American Express opens free AI training to small firms as adoption gap widens

by May 8, 2026

American Express has thrown its weight behind the small business AI skills race, unveiling two training and education programmes designed to drag owner-managers and their staff out of the experimentation phase and into measurable productivity gains.

Announced this week, the initiatives have been built in partnership with the global non-profit Generation and US-based Scholarship America. The first, AI Upskilling for Small Business, is a free training programme delivered by Generation that is open to small firms anywhere in the world and taught in English and Spanish. The second, Smart Futures for Small Business Scholarships, is a US-only pot funded by the American Express Foundation that will hand eligible employees up to $1,000 (around £790) to spend on AI certification courses run by accredited vendors or educational institutions.

The move lands at a moment when boardroom enthusiasm for generative AI has yet to translate into shop-floor competence. Multiple recent surveys of UK and US small firms suggest that while curiosity is near universal, the share of owner-managers using AI tools in any structured way remains stubbornly low, with confidence and training cited as the principal blockers.
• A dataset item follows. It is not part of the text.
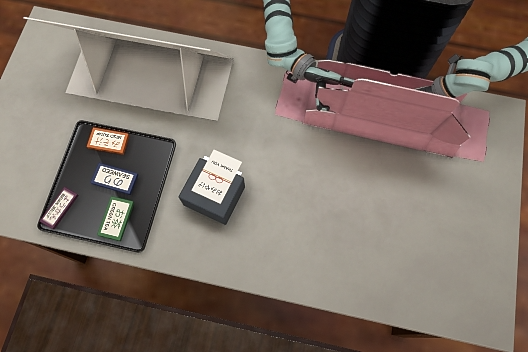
Jennifer Skyler, Chief Corporate Affairs Officer at American Express, said the company wanted to bridge precisely that gap. “AI can be a powerful tool for small businesses when it’s used in practical, everyday ways,” she said. “These initiatives were designed to help small businesses move from Gen AI exploration to practical application, equipping them to drive productivity and help unlock new opportunities for growth.”

The Generation curriculum, refined through a series of pilots, is split into three self-guided tracks pitched at different roles and levels of AI familiarity. An AI Generalist track offers a foundational primer alongside short, applied “Mini Missions” covering everyday tasks. A Digital Marketing track focuses on using AI for content production, campaign optimisation and customer insight. A Digital Customer Success track concentrates on speeding up enquiry handling and personalising the customer experience.

Across all three, participants are taught to draft customer communications, support marketing campaigns, summarise and organise information, and convert raw research into commercial insight, while keeping a human eye on the output.

Bonni Theriault, Chief Partnerships Officer at Generation, said the structure was deliberately practical. “Generation programs support participants to practice and master the skills that make the biggest difference to them in their day-to-day work,” she said. “We are delighted to partner with American Express to offer small business owners a chance to hone their AI skills and see real benefits in their work.”

For Katy Kinch, owner of US-based Buttermilk Bakeshop and an early participant, the value lay in punching above her weight. “One of the biggest program takeaways for me was realising how powerful AI can be when used the right way, because it allowed me to do things that typically require a full team,” she said. “I was able to analyse customer feedback, identify trends and track retention patterns from my living room, which gave me insights I wouldn’t normally have access to as a small business owner.”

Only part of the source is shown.